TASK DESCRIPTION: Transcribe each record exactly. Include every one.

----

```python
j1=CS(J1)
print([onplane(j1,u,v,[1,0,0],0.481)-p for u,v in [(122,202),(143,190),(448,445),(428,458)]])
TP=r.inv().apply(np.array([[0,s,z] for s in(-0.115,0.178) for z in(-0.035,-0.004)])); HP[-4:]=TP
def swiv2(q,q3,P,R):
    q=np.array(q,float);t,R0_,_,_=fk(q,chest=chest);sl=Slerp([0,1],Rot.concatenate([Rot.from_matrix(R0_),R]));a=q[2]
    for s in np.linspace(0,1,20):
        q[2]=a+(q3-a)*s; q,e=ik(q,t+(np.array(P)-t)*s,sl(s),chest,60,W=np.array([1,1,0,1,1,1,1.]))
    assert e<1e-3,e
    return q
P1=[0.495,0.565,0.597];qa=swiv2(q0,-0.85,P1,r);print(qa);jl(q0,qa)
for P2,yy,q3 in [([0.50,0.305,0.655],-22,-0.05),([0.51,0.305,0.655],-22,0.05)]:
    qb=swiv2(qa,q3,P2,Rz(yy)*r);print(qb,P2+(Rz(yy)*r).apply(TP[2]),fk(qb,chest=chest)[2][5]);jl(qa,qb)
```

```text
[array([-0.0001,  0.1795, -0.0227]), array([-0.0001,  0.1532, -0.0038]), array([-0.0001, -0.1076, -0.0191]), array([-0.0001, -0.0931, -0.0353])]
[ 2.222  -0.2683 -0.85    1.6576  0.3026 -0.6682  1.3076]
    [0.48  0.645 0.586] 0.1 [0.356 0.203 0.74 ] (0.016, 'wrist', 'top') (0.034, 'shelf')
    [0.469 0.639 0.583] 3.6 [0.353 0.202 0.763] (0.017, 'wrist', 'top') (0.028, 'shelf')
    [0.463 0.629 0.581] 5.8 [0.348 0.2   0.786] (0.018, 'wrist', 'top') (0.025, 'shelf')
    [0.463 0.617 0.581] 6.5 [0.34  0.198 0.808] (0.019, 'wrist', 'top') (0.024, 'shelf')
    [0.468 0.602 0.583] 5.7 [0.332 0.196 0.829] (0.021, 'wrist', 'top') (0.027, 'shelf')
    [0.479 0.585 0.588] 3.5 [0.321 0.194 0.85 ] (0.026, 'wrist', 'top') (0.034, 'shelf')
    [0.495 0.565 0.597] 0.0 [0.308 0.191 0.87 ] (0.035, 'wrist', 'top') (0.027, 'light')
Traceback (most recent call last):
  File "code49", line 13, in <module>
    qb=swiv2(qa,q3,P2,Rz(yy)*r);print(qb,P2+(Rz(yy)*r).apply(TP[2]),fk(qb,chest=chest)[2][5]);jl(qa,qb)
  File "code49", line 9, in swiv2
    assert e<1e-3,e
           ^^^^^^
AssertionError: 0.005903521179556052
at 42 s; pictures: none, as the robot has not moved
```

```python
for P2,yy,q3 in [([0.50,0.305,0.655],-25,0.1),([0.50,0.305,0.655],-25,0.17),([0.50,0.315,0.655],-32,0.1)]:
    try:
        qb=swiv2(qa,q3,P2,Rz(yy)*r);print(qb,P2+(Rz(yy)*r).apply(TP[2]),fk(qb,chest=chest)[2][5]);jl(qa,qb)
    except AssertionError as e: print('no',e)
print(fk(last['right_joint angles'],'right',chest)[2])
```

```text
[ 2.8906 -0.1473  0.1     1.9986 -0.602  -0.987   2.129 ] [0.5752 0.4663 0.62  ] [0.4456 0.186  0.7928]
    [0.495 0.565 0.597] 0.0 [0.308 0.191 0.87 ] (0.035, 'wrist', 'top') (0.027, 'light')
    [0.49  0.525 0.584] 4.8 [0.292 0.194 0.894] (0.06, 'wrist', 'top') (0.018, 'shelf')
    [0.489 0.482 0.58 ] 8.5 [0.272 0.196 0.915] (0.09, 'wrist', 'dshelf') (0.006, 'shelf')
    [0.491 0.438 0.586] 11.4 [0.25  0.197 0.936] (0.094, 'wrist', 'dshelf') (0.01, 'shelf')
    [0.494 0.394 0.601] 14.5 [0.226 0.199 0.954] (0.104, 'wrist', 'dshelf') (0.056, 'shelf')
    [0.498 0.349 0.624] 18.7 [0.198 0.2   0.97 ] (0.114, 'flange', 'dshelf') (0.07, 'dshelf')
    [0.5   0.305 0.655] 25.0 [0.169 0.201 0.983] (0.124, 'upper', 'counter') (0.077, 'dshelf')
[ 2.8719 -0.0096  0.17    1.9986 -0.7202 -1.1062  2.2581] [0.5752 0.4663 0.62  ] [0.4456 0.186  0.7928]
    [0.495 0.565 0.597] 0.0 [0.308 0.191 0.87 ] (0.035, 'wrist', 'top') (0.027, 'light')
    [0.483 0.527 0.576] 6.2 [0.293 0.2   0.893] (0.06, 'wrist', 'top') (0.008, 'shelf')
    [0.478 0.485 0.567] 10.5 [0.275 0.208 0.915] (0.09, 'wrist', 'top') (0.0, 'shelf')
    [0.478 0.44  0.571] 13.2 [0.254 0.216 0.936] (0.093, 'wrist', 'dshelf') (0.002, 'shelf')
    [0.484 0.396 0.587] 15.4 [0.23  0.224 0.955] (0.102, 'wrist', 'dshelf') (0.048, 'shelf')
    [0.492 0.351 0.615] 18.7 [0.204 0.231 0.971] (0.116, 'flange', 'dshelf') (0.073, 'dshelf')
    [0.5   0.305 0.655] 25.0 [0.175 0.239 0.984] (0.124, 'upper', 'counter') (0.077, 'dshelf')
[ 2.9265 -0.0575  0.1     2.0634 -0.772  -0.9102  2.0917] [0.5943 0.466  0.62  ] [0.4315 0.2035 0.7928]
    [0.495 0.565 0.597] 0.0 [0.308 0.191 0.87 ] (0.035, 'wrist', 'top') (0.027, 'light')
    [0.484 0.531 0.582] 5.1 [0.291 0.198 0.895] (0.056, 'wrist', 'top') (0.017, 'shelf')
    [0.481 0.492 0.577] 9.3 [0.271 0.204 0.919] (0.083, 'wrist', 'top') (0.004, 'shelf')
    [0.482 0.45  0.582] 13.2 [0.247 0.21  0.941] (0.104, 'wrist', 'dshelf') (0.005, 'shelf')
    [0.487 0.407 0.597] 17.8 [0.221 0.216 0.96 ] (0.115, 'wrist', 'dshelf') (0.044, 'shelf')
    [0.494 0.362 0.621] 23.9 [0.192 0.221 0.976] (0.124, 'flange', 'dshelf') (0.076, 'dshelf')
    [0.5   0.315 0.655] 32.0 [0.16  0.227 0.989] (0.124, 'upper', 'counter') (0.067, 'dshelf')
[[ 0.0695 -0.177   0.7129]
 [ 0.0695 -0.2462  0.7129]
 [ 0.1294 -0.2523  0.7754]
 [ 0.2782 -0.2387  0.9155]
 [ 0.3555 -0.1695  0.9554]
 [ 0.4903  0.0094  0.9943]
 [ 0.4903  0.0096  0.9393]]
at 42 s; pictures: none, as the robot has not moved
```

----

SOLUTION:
```python
j1=CS(J1)
print([onplane(j1,u,v,[1,0,0],0.481)-p for u,v in [(122,202),(143,190),(448,445),(428,458)]])
TP=r.inv().apply(np.array([[0,s,z] for s in(-0.115,0.178) for z in(-0.035,-0.004)])); HP[-4:]=TP
def swiv2(q,q3,P,R):
    q=np.array(q,float);t,R0_,_,_=fk(q,chest=chest);sl=Slerp([0,1],Rot.concatenate([Rot.from_matrix(R0_),R]));a=q[2]
    for s in np.linspace(0,1,20):
        q[2]=a+(q3-a)*s; q,e=ik(q,t+(np.array(P)-t)*s,sl(s),chest,60,W=np.array([1,1,0,1,1,1,1.]))
    assert e<1e-3,e
    return q
P1=[0.495,0.565,0.597];qa=swiv2(q0,-0.85,P1,r);print(qa);jl(q0,qa)
for P2,yy,q3 in [([0.50,0.305,0.655],-22,-0.05),([0.51,0.305,0.655],-22,0.05)]:
    qb=swiv2(qa,q3,P2,Rz(yy)*r);print(qb,P2+(Rz(yy)*r).apply(TP[2]),fk(qb,chest=chest)[2][5]);jl(qa,qb)
```

```text
[array([-0.0001,  0.1795, -0.0227]), array([-0.0001,  0.1532, -0.0038]), array([-0.0001, -0.1076, -0.0191]), array([-0.0001, -0.0931, -0.0353])]
[ 2.222  -0.2683 -0.85    1.6576  0.3026 -0.6682  1.3076]
    [0.48  0.645 0.586] 0.1 [0.356 0.203 0.74 ] (0.016, 'wrist', 'top') (0.034, 'shelf')
    [0.469 0.639 0.583] 3.6 [0.353 0.202 0.763] (0.017, 'wrist', 'top') (0.028, 'shelf')
    [0.463 0.629 0.581] 5.8 [0.348 0.2   0.786] (0.018, 'wrist', 'top') (0.025, 'shelf')
    [0.463 0.617 0.581] 6.5 [0.34  0.198 0.808] (0.019, 'wrist', 'top') (0.024, 'shelf')
    [0.468 0.602 0.583] 5.7 [0.332 0.196 0.829] (0.021, 'wrist', 'top') (0.027, 'shelf')
    [0.479 0.585 0.588] 3.5 [0.321 0.194 0.85 ] (0.026, 'wrist', 'top') (0.034, 'shelf')
    [0.495 0.565 0.597] 0.0 [0.308 0.191 0.87 ] (0.035, 'wrist', 'top') (0.027, 'light')
Traceback (most recent call last):
  File "code49", line 13, in <module>
    qb=swiv2(qa,q3,P2,Rz(yy)*r);print(qb,P2+(Rz(yy)*r).apply(TP[2]),fk(qb,chest=chest)[2][5]);jl(qa,qb)
  File "code49", line 9, in swiv2
    assert e<1e-3,e
           ^^^^^^
AssertionError: 0.005903521179556052
at 42 s; pictures: none, as the robot has not moved
```

```python
for P2,yy,q3 in [([0.50,0.305,0.655],-25,0.1),([0.50,0.305,0.655],-25,0.17),([0.50,0.315,0.655],-32,0.1)]:
    try:
        qb=swiv2(qa,q3,P2,Rz(yy)*r);print(qb,P2+(Rz(yy)*r).apply(TP[2]),fk(qb,chest=chest)[2][5]);jl(qa,qb)
    except AssertionError as e: print('no',e)
print(fk(last['right_joint angles'],'right',chest)[2])
```

```text
[ 2.8906 -0.1473  0.1     1.9986 -0.602  -0.987   2.129 ] [0.5752 0.4663 0.62  ] [0.4456 0.186  0.7928]
    [0.495 0.565 0.597] 0.0 [0.308 0.191 0.87 ] (0.035, 'wrist', 'top') (0.027, 'light')
    [0.49  0.525 0.584] 4.8 [0.292 0.194 0.894] (0.06, 'wrist', 'top') (0.018, 'shelf')
    [0.489 0.482 0.58 ] 8.5 [0.272 0.196 0.915] (0.09, 'wrist', 'dshelf') (0.006, 'shelf')
    [0.491 0.438 0.586] 11.4 [0.25  0.197 0.936] (0.094, 'wrist', 'dshelf') (0.01, 'shelf')
    [0.494 0.394 0.601] 14.5 [0.226 0.199 0.954] (0.104, 'wrist', 'dshelf') (0.056, 'shelf')
    [0.498 0.349 0.624] 18.7 [0.198 0.2   0.97 ] (0.114, 'flange', 'dshelf') (0.07, 'dshelf')
    [0.5   0.305 0.655] 25.0 [0.169 0.201 0.983] (0.124, 'upper', 'counter') (0.077, 'dshelf')
[ 2.8719 -0.0096  0.17    1.9986 -0.7202 -1.1062  2.2581] [0.5752 0.4663 0.62  ] [0.4456 0.186  0.7928]
    [0.495 0.565 0.597] 0.0 [0.308 0.191 0.87 ] (0.035, 'wrist', 'top') (0.027, 'light')
    [0.483 0.527 0.576] 6.2 [0.293 0.2   0.893] (0.06, 'wrist', 'top') (0.008, 'shelf')
    [0.478 0.485 0.567] 10.5 [0.275 0.208 0.915] (0.09, 'wrist', 'top') (0.0, 'shelf')
    [0.478 0.44  0.571] 13.2 [0.254 0.216 0.936] (0.093, 'wrist', 'dshelf') (0.002, 'shelf')
    [0.484 0.396 0.587] 15.4 [0.23  0.224 0.955] (0.102, 'wrist', 'dshelf') (0.048, 'shelf')
    [0.492 0.351 0.615] 18.7 [0.204 0.231 0.971] (0.116, 'flange', 'dshelf') (0.073, 'dshelf')
    [0.5   0.305 0.655] 25.0 [0.175 0.239 0.984] (0.124, 'upper', 'counter') (0.077, 'dshelf')
[ 2.9265 -0.0575  0.1     2.0634 -0.772  -0.9102  2.0917] [0.5943 0.466  0.62  ] [0.4315 0.2035 0.7928]
    [0.495 0.565 0.597] 0.0 [0.308 0.191 0.87 ] (0.035, 'wrist', 'top') (0.027, 'light')
    [0.484 0.531 0.582] 5.1 [0.291 0.198 0.895] (0.056, 'wrist', 'top') (0.017, 'shelf')
    [0.481 0.492 0.577] 9.3 [0.271 0.204 0.919] (0.083, 'wrist', 'top') (0.004, 'shelf')
    [0.482 0.45  0.582] 13.2 [0.247 0.21  0.941] (0.104, 'wrist', 'dshelf') (0.005, 'shelf')
    [0.487 0.407 0.597] 17.8 [0.221 0.216 0.96 ] (0.115, 'wrist', 'dshelf') (0.044, 'shelf')
    [0.494 0.362 0.621] 23.9 [0.192 0.221 0.976] (0.124, 'flange', 'dshelf') (0.076, 'dshelf')
    [0.5   0.315 0.655] 32.0 [0.16  0.227 0.989] (0.124, 'upper', 'counter') (0.067, 'dshelf')
[[ 0.0695 -0.177   0.7129]
 [ 0.0695 -0.2462  0.7129]
 [ 0.1294 -0.2523  0.7754]
 [ 0.2782 -0.2387  0.9155]
 [ 0.3555 -0.1695  0.9554]
 [ 0.4903  0.0094  0.9943]
 [ 0.4903  0.0096  0.9393]]
at 42 s; pictures: none, as the robot has not moved
```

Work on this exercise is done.